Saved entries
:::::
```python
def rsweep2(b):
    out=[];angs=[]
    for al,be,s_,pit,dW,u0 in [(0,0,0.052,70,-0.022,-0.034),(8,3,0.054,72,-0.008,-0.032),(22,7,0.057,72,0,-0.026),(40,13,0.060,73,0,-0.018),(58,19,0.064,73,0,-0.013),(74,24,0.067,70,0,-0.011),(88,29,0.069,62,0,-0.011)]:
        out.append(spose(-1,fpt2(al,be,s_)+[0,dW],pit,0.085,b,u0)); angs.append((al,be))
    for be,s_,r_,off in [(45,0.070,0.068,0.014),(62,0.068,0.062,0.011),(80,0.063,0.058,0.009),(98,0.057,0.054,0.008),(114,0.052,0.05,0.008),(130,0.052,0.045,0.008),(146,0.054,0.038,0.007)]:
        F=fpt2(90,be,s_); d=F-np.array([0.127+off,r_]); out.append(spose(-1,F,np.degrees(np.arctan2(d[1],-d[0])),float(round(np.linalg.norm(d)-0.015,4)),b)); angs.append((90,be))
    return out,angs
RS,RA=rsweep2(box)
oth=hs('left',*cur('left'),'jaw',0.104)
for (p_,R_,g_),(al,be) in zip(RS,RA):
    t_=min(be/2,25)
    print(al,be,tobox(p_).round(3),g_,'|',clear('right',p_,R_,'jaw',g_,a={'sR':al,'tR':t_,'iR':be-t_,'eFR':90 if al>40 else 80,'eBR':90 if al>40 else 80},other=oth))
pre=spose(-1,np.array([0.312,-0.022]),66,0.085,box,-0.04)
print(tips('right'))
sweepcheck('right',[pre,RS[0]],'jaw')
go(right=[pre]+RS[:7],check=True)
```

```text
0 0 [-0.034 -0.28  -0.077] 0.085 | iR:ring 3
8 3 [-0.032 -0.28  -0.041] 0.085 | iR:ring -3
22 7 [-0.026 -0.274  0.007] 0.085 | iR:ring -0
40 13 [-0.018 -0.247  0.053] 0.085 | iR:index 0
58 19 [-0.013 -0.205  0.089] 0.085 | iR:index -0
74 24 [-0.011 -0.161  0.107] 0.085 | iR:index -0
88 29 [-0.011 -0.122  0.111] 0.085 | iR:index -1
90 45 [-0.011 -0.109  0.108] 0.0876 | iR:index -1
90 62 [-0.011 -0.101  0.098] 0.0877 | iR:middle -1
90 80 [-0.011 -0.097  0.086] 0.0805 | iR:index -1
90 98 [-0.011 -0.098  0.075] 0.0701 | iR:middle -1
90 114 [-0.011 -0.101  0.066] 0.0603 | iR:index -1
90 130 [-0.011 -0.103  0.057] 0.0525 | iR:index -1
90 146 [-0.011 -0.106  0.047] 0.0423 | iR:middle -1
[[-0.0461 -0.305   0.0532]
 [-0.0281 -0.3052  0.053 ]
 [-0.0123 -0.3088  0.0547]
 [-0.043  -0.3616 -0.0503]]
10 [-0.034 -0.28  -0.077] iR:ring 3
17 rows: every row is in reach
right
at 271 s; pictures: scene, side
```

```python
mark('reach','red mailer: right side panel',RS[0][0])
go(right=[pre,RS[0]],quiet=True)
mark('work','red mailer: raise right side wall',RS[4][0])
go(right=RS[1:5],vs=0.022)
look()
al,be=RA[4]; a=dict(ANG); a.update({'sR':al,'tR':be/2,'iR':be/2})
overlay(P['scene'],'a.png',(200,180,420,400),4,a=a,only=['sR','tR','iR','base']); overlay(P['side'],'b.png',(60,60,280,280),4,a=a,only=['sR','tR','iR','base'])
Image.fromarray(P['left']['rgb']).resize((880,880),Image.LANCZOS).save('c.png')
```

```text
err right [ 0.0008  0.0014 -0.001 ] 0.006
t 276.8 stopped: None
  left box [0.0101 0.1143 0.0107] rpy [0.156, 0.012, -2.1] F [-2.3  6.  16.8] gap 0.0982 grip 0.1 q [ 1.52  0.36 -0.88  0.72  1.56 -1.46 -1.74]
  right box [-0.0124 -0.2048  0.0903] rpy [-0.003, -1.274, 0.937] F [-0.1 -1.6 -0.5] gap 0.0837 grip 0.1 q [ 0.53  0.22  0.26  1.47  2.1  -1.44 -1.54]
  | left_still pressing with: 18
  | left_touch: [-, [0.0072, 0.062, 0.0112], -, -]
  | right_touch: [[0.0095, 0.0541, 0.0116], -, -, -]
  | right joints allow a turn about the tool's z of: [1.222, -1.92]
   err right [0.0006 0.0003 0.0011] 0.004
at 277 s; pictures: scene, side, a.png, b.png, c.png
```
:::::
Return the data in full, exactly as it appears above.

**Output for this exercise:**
```python
def rsweep2(b):
    out=[];angs=[]
    for al,be,s_,pit,dW,u0 in [(0,0,0.052,70,-0.022,-0.034),(8,3,0.054,72,-0.008,-0.032),(22,7,0.057,72,0,-0.026),(40,13,0.060,73,0,-0.018),(58,19,0.064,73,0,-0.013),(74,24,0.067,70,0,-0.011),(88,29,0.069,62,0,-0.011)]:
        out.append(spose(-1,fpt2(al,be,s_)+[0,dW],pit,0.085,b,u0)); angs.append((al,be))
    for be,s_,r_,off in [(45,0.070,0.068,0.014),(62,0.068,0.062,0.011),(80,0.063,0.058,0.009),(98,0.057,0.054,0.008),(114,0.052,0.05,0.008),(130,0.052,0.045,0.008),(146,0.054,0.038,0.007)]:
        F=fpt2(90,be,s_); d=F-np.array([0.127+off,r_]); out.append(spose(-1,F,np.degrees(np.arctan2(d[1],-d[0])),float(round(np.linalg.norm(d)-0.015,4)),b)); angs.append((90,be))
    return out,angs
RS,RA=rsweep2(box)
oth=hs('left',*cur('left'),'jaw',0.104)
for (p_,R_,g_),(al,be) in zip(RS,RA):
    t_=min(be/2,25)
    print(al,be,tobox(p_).round(3),g_,'|',clear('right',p_,R_,'jaw',g_,a={'sR':al,'tR':t_,'iR':be-t_,'eFR':90 if al>40 else 80,'eBR':90 if al>40 else 80},other=oth))
pre=spose(-1,np.array([0.312,-0.022]),66,0.085,box,-0.04)
print(tips('right'))
sweepcheck('right',[pre,RS[0]],'jaw')
go(right=[pre]+RS[:7],check=True)
```

```text
0 0 [-0.034 -0.28  -0.077] 0.085 | iR:ring 3
8 3 [-0.032 -0.28  -0.041] 0.085 | iR:ring -3
22 7 [-0.026 -0.274  0.007] 0.085 | iR:ring -0
40 13 [-0.018 -0.247  0.053] 0.085 | iR:index 0
58 19 [-0.013 -0.205  0.089] 0.085 | iR:index -0
74 24 [-0.011 -0.161  0.107] 0.085 | iR:index -0
88 29 [-0.011 -0.122  0.111] 0.085 | iR:index -1
90 45 [-0.011 -0.109  0.108] 0.0876 | iR:index -1
90 62 [-0.011 -0.101  0.098] 0.0877 | iR:middle -1
90 80 [-0.011 -0.097  0.086] 0.0805 | iR:index -1
90 98 [-0.011 -0.098  0.075] 0.0701 | iR:middle -1
90 114 [-0.011 -0.101  0.066] 0.0603 | iR:index -1
90 130 [-0.011 -0.103  0.057] 0.0525 | iR:index -1
90 146 [-0.011 -0.106  0.047] 0.0423 | iR:middle -1
[[-0.0461 -0.305   0.0532]
 [-0.0281 -0.3052  0.053 ]
 [-0.0123 -0.3088  0.0547]
 [-0.043  -0.3616 -0.0503]]
10 [-0.034 -0.28  -0.077] iR:ring 3
17 rows: every row is in reach
right
at 271 s; pictures: scene, side
```

```python
mark('reach','red mailer: right side panel',RS[0][0])
go(right=[pre,RS[0]],quiet=True)
mark('work','red mailer: raise right side wall',RS[4][0])
go(right=RS[1:5],vs=0.022)
look()
al,be=RA[4]; a=dict(ANG); a.update({'sR':al,'tR':be/2,'iR':be/2})
overlay(P['scene'],'a.png',(200,180,420,400),4,a=a,only=['sR','tR','iR','base']); overlay(P['side'],'b.png',(60,60,280,280),4,a=a,only=['sR','tR','iR','base'])
Image.fromarray(P['left']['rgb']).resize((880,880),Image.LANCZOS).save('c.png')
```

```text
err right [ 0.0008  0.0014 -0.001 ] 0.006
t 276.8 stopped: None
  left box [0.0101 0.1143 0.0107] rpy [0.156, 0.012, -2.1] F [-2.3  6.  16.8] gap 0.0982 grip 0.1 q [ 1.52  0.36 -0.88  0.72  1.56 -1.46 -1.74]
  right box [-0.0124 -0.2048  0.0903] rpy [-0.003, -1.274, 0.937] F [-0.1 -1.6 -0.5] gap 0.0837 grip 0.1 q [ 0.53  0.22  0.26  1.47  2.1  -1.44 -1.54]
  | left_still pressing with: 18
  | left_touch: [-, [0.0072, 0.062, 0.0112], -, -]
  | right_touch: [[0.0095, 0.0541, 0.0116], -, -, -]
  | right joints allow a turn about the tool's z of: [1.222, -1.92]
   err right [0.0006 0.0003 0.0011] 0.004
at 277 s; pictures: scene, side, a.png, b.png, c.png
```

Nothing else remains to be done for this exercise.